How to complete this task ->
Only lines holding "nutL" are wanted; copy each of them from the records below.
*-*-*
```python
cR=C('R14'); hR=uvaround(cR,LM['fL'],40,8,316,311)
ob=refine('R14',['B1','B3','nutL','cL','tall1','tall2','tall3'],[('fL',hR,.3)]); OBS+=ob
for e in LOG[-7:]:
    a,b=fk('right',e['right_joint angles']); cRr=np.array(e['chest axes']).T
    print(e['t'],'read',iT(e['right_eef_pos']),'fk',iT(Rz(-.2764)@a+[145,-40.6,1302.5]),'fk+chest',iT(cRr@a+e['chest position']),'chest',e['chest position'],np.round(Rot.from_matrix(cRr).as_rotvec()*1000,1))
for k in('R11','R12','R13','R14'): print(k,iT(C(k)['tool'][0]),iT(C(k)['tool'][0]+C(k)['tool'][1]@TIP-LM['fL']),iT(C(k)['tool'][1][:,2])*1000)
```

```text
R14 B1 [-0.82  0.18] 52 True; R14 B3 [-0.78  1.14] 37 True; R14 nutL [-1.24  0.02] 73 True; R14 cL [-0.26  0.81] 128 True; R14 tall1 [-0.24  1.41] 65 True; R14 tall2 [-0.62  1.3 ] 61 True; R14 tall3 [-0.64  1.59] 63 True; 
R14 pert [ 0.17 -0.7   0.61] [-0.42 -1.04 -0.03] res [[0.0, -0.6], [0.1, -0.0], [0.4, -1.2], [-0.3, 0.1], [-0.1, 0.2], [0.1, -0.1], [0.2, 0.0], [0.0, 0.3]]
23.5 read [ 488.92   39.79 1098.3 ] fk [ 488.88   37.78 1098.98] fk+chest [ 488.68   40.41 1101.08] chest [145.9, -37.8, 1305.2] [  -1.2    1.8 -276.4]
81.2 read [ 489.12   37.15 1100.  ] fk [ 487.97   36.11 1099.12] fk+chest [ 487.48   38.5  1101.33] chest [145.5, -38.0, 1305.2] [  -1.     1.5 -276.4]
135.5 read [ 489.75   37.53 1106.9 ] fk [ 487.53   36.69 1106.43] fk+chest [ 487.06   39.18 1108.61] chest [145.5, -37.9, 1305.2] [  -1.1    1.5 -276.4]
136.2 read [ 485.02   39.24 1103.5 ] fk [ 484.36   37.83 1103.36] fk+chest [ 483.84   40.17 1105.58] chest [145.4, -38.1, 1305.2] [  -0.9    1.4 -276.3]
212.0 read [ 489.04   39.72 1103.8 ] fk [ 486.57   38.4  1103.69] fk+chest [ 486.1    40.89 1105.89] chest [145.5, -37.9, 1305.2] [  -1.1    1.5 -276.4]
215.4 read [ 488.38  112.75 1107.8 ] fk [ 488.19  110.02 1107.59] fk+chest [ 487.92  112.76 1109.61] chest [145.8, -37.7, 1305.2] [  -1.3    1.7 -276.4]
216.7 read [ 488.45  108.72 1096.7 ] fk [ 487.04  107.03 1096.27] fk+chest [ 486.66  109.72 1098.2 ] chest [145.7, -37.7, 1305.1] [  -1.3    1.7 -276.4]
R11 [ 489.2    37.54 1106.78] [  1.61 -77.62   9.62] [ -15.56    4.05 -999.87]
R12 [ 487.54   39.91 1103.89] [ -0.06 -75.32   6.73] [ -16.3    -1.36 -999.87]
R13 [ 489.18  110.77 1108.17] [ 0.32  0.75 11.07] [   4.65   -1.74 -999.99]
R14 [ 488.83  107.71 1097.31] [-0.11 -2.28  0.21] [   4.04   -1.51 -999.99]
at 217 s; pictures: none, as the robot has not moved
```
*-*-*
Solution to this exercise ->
ob=refine('R14',['B1','B3','nutL','cL','tall1','tall2','tall3'],[('fL',hR,.3)]); OBS+=ob
R14 B1 [-0.82  0.18] 52 True; R14 B3 [-0.78  1.14] 37 True; R14 nutL [-1.24  0.02] 73 True; R14 cL [-0.26  0.81] 128 True; R14 tall1 [-0.24  1.41] 65 True; R14 tall2 [-0.62  1.3 ] 61 True; R14 tall3 [-0.64  1.59] 63 True; 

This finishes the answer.